Some like to think they're updating their wardrobe, piece by piece. A new beautiful piece displaces an old not-so-fabulous one, or perhaps new pieces are created to fill in the gaps of a current wardrobe. Others simply feel that there is always room in their closets for me-mades and still others that derive the most pleasure in the process of sewing (rather than the wearing of the garment) and that the accruing wardrobe is a manifestation of a crafty life.
I'm not sure where I stand on this, and perhaps it will shift with the season. But I began sewing seriously a year ago, when my life was very different, and I've now arrived at a place where I feel my wardrobe is more than sufficient. It could be more beautiful, but it does adequately equip me for my everyday life. Though I'll always fantasize about new things, I find myself now wondering how I can improve the things I already have.
Put another way: Perhaps the biggest benefit sewing has given me is not new items in my closet but a better sense of my own body and the skills and confidence to adapt existing items (garments and patterns). So I've become better at making choices about what cuts and colors flatter me and I've pared my closet accordingly. Rarely do I wear something anymore that I just hate and makes me feel self-conscious.
Another life change is that I've just bought my first bike in about a decade. When I lived in the capital, I bought a cheap roadbike with drop handlebars and zipped 1.5 miles to work through bumper-to-bumper traffic. But I'm so easily dissuaded. Mid-Atlantic humidity, the weight of my pack, the clumsiness of carrying the bike up and down stairs and locking it up. By the end, I left it on a pole to be picked for parts.
I'd sort of sworn off bike commuting after that. But this whole sewing-thing has delved me into a more Yes-I-Can mentality. Case in point, I've also discovered some staying power with the things I've always recognized as worthwhile pursuits but never had the tenacity for: Supporting local businesses, eating seasonally and locally, and composting. So why not bike commuting? I live in an awfully bike-friendly community and the commute to work is all flat with nearly no cars for 3 miles each way.
I'm posting this here partly because I believe in the power of public intention (and accountability). A year ago I wanted to be the kind of girl who could take ownership of her style through sewing. Today I want to take ownership of my body and my days this way.
And also true to my sewing tendencies, I thought about what is really going to make me comfortable? And is it quality and stylish to boot? So I bought a Public Bike J7, a locally designed, lightweight steel bike with European flair. And of course I needed a basket like I need pockets on everything.

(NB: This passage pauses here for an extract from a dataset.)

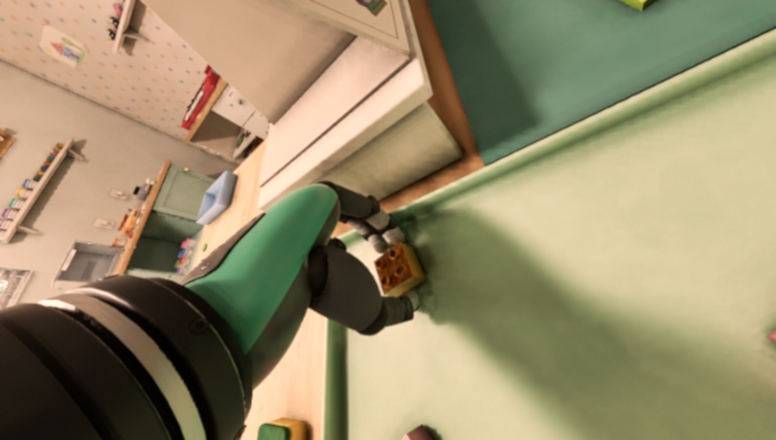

But if I can stay on the road, this marks a life change and every change seems to find its way to my wardrobe, too. When I returned to working in an office, my wardrobe became much more formal. In fact, it was liberating: I could sew pretty things and actually wear them. And though I bought a bike that's meant to be ridden in skirts and dresses and heels, I'm guessing pencil skirts are off the table. Perhaps it's time to revisit my knit stash: clothes that are meant for movement.
What about you? Does your transportation method and/0r daily environment affect your wardrobe?